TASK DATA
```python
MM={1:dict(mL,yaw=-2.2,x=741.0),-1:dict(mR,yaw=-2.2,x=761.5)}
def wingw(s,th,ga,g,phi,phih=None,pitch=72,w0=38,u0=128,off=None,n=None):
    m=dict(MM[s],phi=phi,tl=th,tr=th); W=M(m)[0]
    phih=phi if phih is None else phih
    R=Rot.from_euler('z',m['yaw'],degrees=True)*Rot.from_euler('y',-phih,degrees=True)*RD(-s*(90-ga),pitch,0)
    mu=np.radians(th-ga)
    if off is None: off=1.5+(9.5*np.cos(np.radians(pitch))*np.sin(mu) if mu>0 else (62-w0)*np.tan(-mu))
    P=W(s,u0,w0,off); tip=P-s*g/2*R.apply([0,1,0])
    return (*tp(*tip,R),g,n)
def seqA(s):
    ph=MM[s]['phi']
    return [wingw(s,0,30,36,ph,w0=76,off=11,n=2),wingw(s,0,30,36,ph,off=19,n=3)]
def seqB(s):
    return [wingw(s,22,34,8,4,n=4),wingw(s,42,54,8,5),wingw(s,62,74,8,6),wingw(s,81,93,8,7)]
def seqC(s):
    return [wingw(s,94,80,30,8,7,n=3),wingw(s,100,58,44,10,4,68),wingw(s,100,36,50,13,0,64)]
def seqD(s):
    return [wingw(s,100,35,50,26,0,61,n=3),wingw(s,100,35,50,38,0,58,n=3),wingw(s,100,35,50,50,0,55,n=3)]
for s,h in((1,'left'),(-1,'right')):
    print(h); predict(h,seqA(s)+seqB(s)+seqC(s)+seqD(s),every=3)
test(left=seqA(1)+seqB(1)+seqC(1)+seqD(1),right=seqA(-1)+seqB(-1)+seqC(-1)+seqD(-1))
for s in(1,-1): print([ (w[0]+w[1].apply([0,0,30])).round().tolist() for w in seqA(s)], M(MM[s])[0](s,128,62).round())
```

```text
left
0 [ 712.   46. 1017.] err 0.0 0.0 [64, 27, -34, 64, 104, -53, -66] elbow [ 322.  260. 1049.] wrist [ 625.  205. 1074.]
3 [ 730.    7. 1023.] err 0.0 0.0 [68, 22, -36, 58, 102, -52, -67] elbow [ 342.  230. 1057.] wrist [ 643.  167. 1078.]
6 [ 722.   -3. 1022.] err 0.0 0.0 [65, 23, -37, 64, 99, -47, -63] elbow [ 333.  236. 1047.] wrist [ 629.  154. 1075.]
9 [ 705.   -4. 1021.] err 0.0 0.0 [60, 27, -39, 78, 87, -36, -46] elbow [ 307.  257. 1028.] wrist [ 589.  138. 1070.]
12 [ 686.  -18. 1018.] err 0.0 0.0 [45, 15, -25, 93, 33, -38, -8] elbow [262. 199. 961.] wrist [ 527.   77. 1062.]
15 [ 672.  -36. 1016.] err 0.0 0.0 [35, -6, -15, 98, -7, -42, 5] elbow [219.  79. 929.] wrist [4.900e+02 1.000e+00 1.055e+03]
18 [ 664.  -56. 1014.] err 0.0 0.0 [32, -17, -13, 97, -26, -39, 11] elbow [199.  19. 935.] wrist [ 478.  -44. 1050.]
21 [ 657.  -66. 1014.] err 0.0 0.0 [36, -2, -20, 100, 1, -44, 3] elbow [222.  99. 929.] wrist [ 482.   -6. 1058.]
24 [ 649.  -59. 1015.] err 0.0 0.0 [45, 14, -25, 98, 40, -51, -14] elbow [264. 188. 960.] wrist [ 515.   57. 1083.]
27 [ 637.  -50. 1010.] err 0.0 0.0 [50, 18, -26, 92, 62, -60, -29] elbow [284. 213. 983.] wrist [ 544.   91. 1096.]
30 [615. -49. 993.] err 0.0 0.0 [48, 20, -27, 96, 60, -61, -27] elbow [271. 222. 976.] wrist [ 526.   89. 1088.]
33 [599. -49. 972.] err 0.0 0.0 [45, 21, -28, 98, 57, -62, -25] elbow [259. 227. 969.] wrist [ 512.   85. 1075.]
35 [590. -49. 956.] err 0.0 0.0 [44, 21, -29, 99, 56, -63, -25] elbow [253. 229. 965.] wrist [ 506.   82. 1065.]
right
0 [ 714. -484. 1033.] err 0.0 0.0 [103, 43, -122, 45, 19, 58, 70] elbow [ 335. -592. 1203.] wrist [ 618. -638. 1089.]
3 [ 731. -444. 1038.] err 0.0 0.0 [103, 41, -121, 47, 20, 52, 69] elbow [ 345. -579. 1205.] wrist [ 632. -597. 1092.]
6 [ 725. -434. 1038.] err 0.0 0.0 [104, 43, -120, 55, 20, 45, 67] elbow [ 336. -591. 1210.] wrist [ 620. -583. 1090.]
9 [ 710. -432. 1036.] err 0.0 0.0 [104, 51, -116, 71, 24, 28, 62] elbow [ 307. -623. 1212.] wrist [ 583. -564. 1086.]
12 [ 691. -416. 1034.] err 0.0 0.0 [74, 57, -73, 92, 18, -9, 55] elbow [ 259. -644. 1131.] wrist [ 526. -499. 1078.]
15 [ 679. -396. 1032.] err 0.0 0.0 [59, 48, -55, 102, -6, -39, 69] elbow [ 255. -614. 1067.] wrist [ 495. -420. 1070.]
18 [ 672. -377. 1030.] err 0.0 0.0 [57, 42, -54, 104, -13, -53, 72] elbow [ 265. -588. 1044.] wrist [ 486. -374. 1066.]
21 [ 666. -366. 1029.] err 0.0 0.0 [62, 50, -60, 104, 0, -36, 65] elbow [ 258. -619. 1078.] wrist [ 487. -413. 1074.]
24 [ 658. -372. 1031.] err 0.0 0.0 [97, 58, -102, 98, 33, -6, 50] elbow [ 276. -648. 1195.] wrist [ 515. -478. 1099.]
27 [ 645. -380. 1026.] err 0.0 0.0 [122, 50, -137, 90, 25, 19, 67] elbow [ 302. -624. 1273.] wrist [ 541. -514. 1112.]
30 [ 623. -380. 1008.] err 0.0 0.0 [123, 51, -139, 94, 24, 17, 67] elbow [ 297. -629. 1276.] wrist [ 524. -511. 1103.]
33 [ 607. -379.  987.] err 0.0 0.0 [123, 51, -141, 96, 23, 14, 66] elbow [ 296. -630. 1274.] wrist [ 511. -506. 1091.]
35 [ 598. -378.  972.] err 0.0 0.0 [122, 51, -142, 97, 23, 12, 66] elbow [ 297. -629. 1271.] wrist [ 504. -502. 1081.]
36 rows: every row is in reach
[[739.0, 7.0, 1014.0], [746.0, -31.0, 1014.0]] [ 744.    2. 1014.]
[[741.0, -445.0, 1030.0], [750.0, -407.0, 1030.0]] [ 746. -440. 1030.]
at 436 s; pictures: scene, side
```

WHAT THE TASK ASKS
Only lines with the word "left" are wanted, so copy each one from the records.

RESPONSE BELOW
for s,h in((1,'left'),(-1,'right')):
test(left=seqA(1)+seqB(1)+seqC(1)+seqD(1),right=seqA(-1)+seqB(-1)+seqC(-1)+seqD(-1))
left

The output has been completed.